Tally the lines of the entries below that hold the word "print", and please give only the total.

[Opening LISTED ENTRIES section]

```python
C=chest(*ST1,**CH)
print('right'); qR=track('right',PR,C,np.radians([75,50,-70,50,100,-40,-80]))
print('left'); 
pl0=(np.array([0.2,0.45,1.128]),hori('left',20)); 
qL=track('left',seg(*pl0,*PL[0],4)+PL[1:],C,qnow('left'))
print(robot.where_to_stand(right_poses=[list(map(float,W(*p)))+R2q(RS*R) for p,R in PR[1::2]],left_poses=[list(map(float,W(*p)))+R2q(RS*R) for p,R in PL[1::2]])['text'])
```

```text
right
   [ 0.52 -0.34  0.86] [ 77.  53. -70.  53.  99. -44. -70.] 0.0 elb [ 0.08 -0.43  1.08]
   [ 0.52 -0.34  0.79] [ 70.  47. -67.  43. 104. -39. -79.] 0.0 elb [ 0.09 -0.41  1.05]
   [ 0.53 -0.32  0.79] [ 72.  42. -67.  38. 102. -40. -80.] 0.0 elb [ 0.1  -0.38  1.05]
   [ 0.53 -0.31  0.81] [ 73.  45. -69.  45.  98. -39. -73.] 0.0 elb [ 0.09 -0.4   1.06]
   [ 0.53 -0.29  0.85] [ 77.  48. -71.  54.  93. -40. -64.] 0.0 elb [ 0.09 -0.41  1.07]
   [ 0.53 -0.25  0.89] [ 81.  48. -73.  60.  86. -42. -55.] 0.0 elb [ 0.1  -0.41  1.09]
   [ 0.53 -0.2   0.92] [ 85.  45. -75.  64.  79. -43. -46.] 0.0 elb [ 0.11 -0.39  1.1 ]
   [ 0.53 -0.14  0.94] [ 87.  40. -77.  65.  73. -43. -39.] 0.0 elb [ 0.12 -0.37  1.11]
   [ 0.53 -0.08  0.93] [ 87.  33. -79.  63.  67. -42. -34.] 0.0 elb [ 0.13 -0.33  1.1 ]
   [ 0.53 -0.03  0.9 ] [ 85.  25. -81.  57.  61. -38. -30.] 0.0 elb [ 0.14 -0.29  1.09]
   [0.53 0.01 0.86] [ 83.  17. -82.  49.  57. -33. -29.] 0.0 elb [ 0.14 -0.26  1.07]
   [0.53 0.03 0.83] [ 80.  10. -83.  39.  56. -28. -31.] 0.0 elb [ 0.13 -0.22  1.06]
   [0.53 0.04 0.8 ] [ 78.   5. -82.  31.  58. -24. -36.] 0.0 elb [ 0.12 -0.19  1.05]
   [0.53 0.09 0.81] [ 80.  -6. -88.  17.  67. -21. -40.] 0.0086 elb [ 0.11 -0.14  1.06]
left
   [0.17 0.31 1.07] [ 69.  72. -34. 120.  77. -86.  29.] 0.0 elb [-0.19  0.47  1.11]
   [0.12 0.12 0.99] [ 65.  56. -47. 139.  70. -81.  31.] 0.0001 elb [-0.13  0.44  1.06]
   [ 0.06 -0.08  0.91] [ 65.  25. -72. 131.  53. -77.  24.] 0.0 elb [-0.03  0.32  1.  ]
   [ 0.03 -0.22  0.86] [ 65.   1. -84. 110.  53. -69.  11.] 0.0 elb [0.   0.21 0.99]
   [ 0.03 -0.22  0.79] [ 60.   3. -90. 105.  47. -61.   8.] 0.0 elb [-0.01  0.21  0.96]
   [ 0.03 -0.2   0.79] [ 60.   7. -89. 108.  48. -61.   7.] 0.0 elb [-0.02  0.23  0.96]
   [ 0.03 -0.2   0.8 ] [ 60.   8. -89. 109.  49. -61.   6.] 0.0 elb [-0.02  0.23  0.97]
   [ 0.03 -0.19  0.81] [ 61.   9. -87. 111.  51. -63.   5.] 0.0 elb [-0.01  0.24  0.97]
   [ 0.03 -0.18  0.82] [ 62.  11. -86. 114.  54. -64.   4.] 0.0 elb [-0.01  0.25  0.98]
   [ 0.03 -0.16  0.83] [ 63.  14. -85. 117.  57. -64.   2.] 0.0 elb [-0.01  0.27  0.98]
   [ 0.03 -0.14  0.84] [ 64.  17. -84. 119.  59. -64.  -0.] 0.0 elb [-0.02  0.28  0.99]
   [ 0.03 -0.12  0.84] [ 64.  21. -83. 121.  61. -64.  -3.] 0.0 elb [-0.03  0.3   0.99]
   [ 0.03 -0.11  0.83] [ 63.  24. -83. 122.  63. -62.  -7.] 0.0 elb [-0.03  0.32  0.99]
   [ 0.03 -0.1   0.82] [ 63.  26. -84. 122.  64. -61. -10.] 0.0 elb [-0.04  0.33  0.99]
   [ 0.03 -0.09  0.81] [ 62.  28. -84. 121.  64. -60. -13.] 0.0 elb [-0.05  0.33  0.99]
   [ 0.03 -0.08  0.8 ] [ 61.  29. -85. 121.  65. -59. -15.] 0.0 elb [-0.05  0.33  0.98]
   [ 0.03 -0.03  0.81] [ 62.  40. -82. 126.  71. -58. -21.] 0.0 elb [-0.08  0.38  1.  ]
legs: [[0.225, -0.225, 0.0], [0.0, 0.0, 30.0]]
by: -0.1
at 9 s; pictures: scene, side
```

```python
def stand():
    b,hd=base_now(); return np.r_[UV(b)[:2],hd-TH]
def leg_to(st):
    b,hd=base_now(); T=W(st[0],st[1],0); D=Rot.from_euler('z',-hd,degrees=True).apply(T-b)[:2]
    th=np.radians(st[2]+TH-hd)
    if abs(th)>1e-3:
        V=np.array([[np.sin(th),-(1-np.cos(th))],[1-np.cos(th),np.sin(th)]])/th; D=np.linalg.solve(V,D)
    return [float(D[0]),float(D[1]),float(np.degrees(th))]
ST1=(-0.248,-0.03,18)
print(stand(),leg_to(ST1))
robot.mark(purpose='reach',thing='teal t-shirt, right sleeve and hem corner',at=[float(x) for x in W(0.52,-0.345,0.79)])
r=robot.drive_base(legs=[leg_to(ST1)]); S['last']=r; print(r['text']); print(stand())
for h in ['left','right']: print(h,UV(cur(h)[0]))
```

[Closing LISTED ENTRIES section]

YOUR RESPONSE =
6